Я обеспечивал обмен сообщениями между взводами, действовавшими в зернохранилище, каком-то складе и универмаге. Хотя группы оказались разделены, обе считали, что на упомянутых объектах хранятся боеприпасы и другие важные вещи, которые пригодились бы нам. Поскольку обе группы действовали раздельно, ни одна не желала сообщать координаты складов нашим артиллеристам из опасения быть уничтоженными заодно с боеприпасами. Как только выяснилось, что оба подразделения покинули объекты, меня попросили передать точные координаты последних батарее 8,8-см орудий.
С нашей террасы или балкона открывался вид на Луцк. Казалось, что в уличных боях целыми толпами участвуют чародеи. Во всяком случае, попытки русских сигнализировать ракетами весьма напоминали непонятные магические обряды. С разноцветными следами сигнальных ракет перекрещивались в воздухе и зеленовато-желтые строчки трассирующих пуль, и дымные хвосты 8,8-см снарядов, выпущенных нашими артиллеристами. Ползущие по улицам внизу танки и бронетранспортеры сверху казались заводными игрушками. Нам показалось, что мы целую вечность проторчали на этом балконе. Мы не имели морального права отсиживаться там, нам следовало помогать своим товарищам, но было нелегко оторвать взор от чарующего, необычного зрелища.
Крендл угостил пленного еще одной сигаретой, когда в «Петриксе» прозвучал голос Кюндера. Нас сей раз оберштурмфюрер сообщил хорошие вести.
— Всем рациям настроиться на канал 1. Артиллерии прекратить огонь, танкам и бронетранспортерам остановиться, пехотинцам выдвинуться вперед и санитарным подразделениям обеспечить доставку раненых.
Битва за Луцк, продолжавшаяся три или четыре часа, завершилась.
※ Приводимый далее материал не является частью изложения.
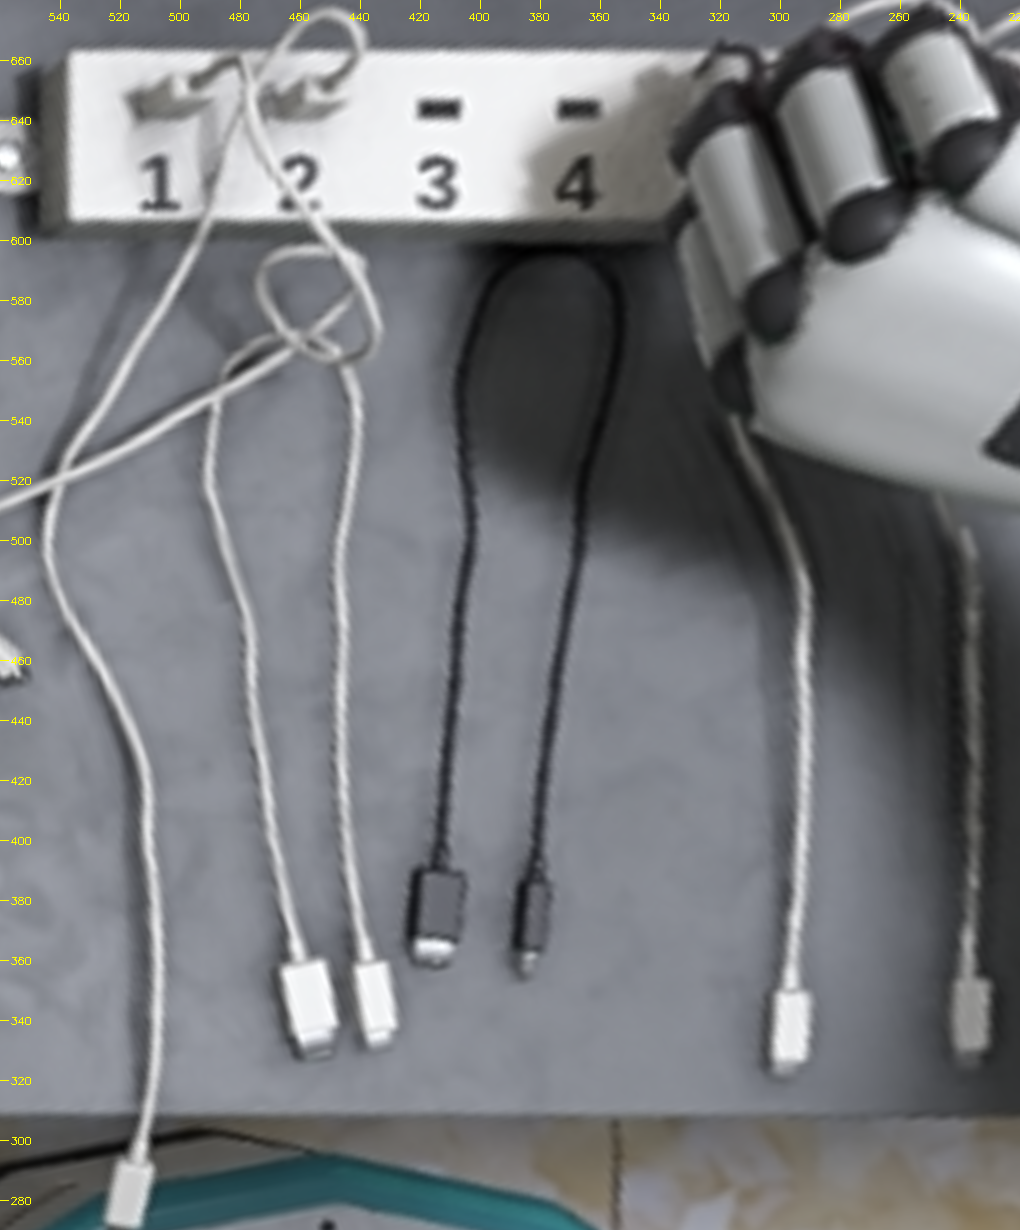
Русские войска оставили город.
Я передал сообщение, артиллерия прекратила обстрел. Танки и бронетранспортеры, выехав к важнейшим перекресткам, перекрыли их. Пехотинцы заняли тактические позиции, после чего в город вошла санитарная рота.
Наш пленный, по-видимому, понял, что все кончено. И очень нервничал по этому поводу. Мы посмотрели друг на друга, словно спрашивая: как быть с ним? И Лихтель вслух выразил то, что мы думали все, но втихомолку:
— Оставим его здесь.
Мы, четверо, собрали оружие и снаряжение, Крендл дал русскому пачку сигарет и коробку спичек. Оставив его сидеть на чердаке, мы ушли. Что с ним потом стало, выбрался ли он из занятого нами города или же вновь угодил к нам в плен, мы так и не узнали. Нам, во всяком случае, ничего от него не было нужно. Мы уже вдоволь насмотрелись на то, что вытворяет наша полиция СС с русскими пленными, так что особого желания, чтобы и его постигла подобная участь, ни у кого из нас не было.
В Ровно и Новограде все выглядело почти так же. Пресловутая Красная армия, дикая и необузданная, которой нас пугали, рассыпалась в ничто при одном нашем появлении. Бои, конечно, были, но они не носили ожесточенного характера. Были и потери, но красноармейцам так и не удавалось остановить натиск наших родных СС. И за три первых месяца войны мы успели уверовать в себя как в неодолимую силу, для которой нет и не может быть преград. К сентябрю 1941 года мы уже вышли к Днепру южнее Киева.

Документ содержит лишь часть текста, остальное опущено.